The politicians are seen to be having a bad time of it indeed. Cummings doesn't even want them on his propaganda board. He has moved beyond politics into the realm of social media, where you can reach the voters without the need for politicians. Through the dodgy "analytica" people the film explains to us how social media is the perfect place to target unregistered and uninterested voters. Yes, this is Graham territory. Cummings is delirious when he learns that there are three million untapped voters in the UK and goes about "convincing" them through targeted ads.Although explicatory, the script remains nimble as the characters fire off their wisecracks. There are several cultural references and quotes to entertain the literary-minded.

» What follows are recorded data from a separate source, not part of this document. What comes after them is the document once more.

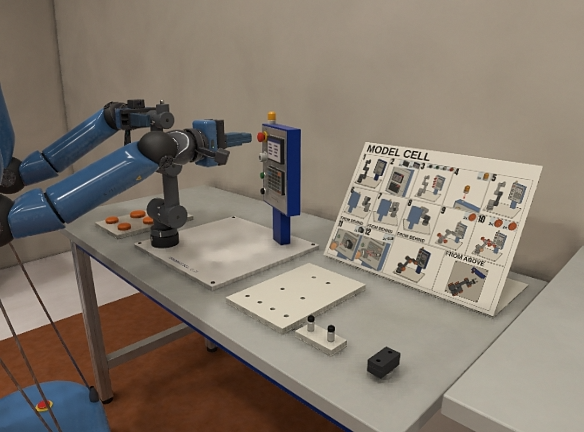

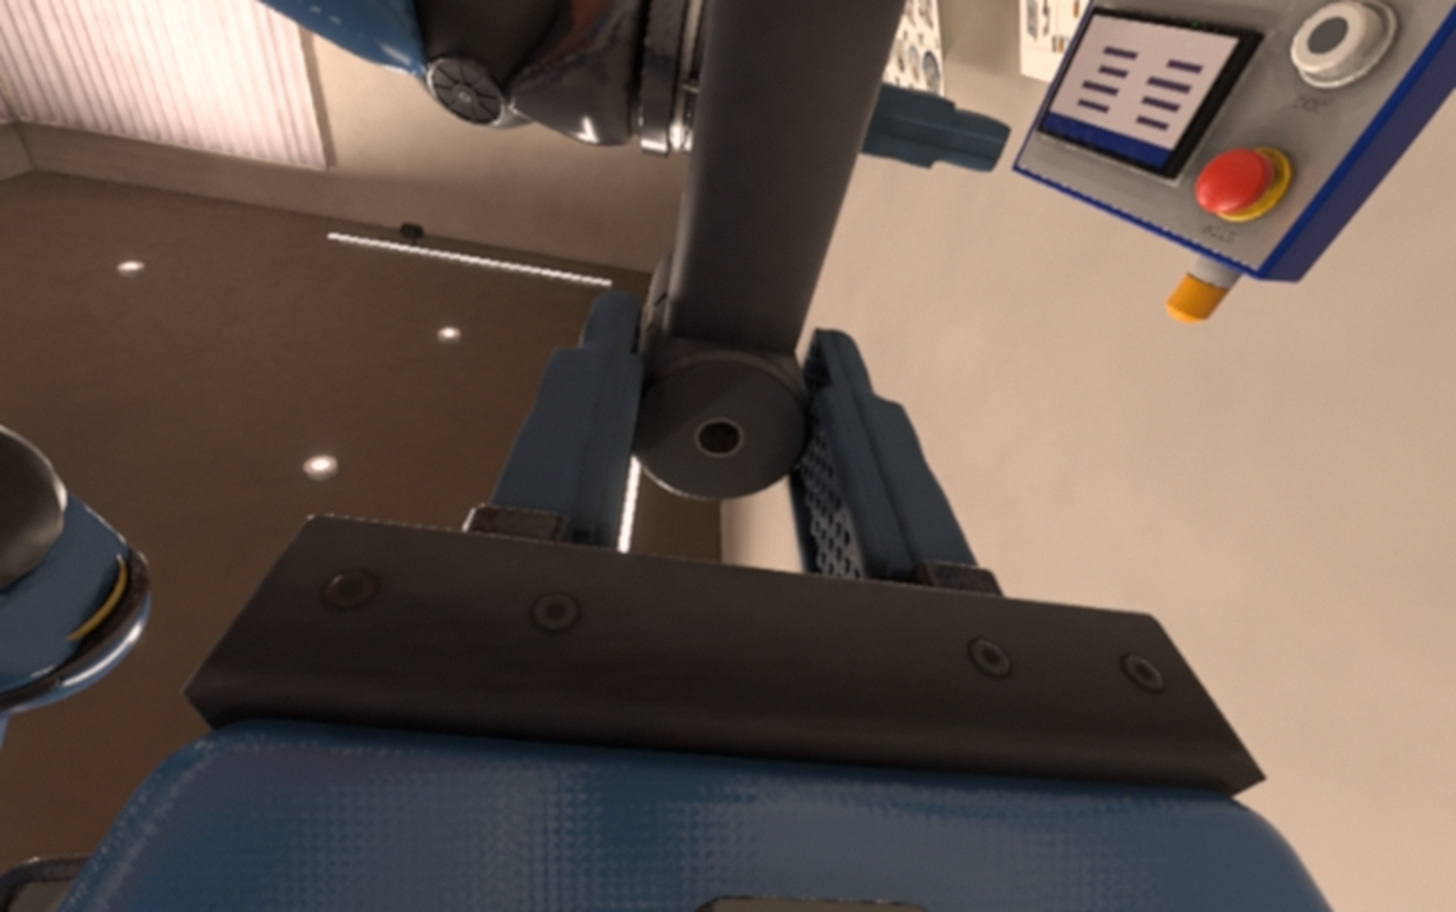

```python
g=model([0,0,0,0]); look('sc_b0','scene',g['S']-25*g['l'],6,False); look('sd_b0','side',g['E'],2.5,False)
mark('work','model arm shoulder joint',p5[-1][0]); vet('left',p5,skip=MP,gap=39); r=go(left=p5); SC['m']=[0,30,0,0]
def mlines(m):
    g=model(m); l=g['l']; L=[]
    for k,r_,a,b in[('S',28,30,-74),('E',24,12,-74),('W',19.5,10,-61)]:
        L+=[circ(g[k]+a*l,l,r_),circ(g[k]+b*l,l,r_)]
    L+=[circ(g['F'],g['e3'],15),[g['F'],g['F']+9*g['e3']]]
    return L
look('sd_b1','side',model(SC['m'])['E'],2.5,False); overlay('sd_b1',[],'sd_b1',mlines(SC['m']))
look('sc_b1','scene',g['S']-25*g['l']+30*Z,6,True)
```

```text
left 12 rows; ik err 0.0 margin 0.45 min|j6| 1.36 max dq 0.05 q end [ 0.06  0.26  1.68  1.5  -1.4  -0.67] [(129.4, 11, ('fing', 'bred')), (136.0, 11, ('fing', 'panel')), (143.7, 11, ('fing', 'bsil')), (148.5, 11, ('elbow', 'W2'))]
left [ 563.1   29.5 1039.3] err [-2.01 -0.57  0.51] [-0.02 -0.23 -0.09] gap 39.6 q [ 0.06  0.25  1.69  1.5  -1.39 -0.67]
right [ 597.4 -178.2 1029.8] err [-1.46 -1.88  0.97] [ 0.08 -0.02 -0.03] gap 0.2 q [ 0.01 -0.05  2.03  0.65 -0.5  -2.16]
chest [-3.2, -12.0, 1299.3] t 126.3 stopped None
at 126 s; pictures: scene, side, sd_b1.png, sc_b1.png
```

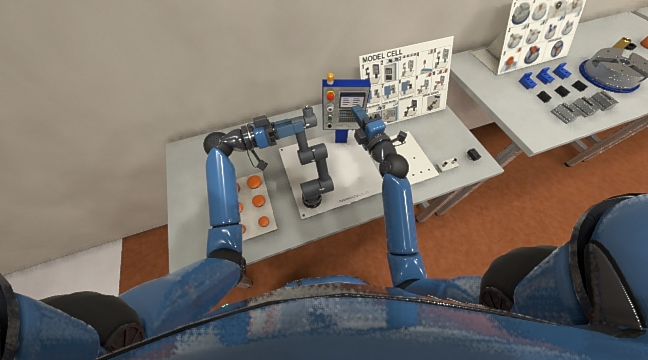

There's Thucydides, gunpowder treason and plot and at one point an exasperated Craig Oliver says "He's not the messiah, he's a very naughty 'expletive' 'expletive'!" talking about Cummings. Yes, that's how we like our British politics, bad mouthed and culturally acute. At the very end of the film one of the strategists for Leave gets on the "350 Million Pounds and Turkey" table and delivers Henry V's Band of Brothers' speech, you know the speech the King of England delivers - well at least in Shakespeare - before he attacks France. In the end Cummings gets his victory; a victory that seems for victory's sake only. The film opens with Cummings saying that Britain makes a sound, and that his job was to somehow amplify it and make it heard. This is the defense he gives to Oliver at the end of the film. Throughout the film too, Cummings lets us know that he is aware that what he is aiming for is nothing sort of regime change. Cummings's generation, and their older brothers before them, have been unnaturally interested in coups in other countries. So this remains his one sympathetic impression on me - at least he's kept that Oxbridge bent for political upheaval within the bounds of the sceptered isle.